Speaking about (but not for - this is just how I interpreted it) Firefox - mostly sausage making and org pains. Fennec (the old mobile architecture) supported extensions, although I don't remember to what extent/how well. In 2016 it got WebExtension support - before that it was supporting extensions in the old style of "Just let them do whatever they want in the browser, I'm sure it will be fine.[0]" And in late 2017 we removed access to those capabilities. Somewhere around 2019 we switched from the old browser architecture (Fennec) to the new one (Fenix) - and 2019 was when we launched, so we started the development quite some time earlier and kept Fennec on life support during it.
Fenix - while not a total rewrite of the rendering or js engine - was a rewrite of everything else, including the UI, accounts, sync, telemetry, session storage, push, reader view, downloads, etc etc. [1] Getting a consistent and reliable handle on the Android OS process management also took time[2] - running extensions in the parent meant the parent got reaped a lot; they needed to be moved to a separate process, and then we needed to handle how to behave when _that_ process got reaped but others did not. Fenix supported a curated list of extensions (including Ghostery, AdGuard, and uBlock Origin) for a while, but in the past 6 months finally hit the milestone where it opened up so anyone can publish, and anyone can install, an extension on Android without jumping through hoops.

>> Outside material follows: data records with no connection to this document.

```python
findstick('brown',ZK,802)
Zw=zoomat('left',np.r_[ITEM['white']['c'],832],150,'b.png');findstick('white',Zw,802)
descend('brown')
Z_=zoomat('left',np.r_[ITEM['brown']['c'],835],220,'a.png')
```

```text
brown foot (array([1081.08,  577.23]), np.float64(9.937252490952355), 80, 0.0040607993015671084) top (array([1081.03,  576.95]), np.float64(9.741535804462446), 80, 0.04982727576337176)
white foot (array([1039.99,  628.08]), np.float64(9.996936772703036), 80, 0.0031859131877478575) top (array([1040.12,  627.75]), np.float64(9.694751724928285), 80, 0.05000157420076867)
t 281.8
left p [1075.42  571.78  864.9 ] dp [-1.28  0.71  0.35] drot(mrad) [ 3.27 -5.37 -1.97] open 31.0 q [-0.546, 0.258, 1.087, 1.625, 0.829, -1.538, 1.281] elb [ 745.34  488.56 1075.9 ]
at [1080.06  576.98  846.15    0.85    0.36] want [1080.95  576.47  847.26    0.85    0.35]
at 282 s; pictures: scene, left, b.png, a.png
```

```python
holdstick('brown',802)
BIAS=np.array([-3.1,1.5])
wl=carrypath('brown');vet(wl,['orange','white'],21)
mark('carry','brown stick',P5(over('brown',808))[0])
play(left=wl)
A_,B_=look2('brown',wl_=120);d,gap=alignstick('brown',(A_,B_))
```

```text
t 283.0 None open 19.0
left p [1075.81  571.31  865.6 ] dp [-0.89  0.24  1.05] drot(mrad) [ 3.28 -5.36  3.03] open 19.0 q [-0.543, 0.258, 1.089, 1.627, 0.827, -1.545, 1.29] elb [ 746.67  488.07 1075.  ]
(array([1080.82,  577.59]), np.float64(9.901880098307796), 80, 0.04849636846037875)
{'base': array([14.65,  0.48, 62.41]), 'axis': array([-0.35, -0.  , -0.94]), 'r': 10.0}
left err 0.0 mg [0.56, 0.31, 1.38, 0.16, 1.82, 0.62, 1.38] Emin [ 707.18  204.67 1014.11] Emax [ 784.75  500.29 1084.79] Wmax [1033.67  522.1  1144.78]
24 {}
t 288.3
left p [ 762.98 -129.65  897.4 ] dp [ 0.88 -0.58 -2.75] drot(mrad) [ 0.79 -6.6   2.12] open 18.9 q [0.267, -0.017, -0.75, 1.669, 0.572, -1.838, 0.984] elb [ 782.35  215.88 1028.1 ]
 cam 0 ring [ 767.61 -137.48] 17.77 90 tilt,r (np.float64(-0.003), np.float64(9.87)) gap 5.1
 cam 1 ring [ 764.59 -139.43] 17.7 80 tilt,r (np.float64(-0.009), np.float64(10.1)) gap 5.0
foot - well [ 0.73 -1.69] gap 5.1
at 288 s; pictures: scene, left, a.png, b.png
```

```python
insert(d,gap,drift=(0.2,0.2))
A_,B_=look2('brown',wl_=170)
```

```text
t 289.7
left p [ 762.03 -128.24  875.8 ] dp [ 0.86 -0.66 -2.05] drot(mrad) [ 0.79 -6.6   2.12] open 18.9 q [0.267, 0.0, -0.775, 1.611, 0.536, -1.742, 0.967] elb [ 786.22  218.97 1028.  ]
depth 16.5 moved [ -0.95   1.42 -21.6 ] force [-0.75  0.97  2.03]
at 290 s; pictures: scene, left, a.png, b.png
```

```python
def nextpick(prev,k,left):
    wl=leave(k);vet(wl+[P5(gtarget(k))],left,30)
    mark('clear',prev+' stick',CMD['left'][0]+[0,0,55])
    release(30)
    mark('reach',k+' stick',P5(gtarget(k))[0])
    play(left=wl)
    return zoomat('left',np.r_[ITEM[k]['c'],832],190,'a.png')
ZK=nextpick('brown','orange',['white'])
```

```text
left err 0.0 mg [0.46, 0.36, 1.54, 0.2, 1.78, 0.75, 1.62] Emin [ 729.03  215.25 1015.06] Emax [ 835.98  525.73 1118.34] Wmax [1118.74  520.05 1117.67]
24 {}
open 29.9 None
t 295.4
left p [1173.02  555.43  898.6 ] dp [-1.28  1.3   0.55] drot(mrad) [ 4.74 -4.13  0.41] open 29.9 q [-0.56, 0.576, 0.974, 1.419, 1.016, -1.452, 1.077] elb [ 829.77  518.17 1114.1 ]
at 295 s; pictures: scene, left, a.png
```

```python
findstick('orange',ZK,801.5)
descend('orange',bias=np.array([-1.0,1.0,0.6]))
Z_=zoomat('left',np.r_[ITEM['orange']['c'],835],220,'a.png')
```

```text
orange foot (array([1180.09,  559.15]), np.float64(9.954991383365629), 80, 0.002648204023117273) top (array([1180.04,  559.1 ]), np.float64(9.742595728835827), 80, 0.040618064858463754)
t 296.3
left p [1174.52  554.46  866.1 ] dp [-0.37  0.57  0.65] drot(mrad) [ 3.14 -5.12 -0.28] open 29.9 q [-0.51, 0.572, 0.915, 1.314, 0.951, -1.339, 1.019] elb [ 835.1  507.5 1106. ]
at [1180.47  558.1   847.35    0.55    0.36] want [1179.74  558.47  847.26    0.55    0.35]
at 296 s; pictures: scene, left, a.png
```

Add into all of this mix a couple rounds of layoffs including the big one in 2020, which disrupted a lot of things. (And, you know, the pandemic.) I don't know/remember if anyone directly working on Fenix was let go, although I would wager yes, but I do know many *mobile* engineers in non-Firefox products were let go and I have to assume the knowledge drain, upheaval, and hurt when your colleagues are let go led to departures and general delays in what people originally hoped to accomplish.
Anyway, I don't know if you wanted more technical nitty-gritty on it, but from my perspective, that's what I can offer. I don't think there was any specific de-prioritization of extensions from a philosophical standpoint (we all know that extensions are what made Firefox what it is), just juggling lots of work that resulted in a slower rollout than we hoped.
-tom
ref: https://blog.mozilla.org/addons/page/1/?s=android
[0] Narrator: It was not fine. [1] Unsurprisingly we've been playing whack-a-mole with re-implementations of the annoying 'yes it's a bug but no one exploits address-bar-impersonation so =/' class of bugs. [2] 'Takes time' is both engineering time and wall-time as you write code, deploy it, run an experiment, and wait for results.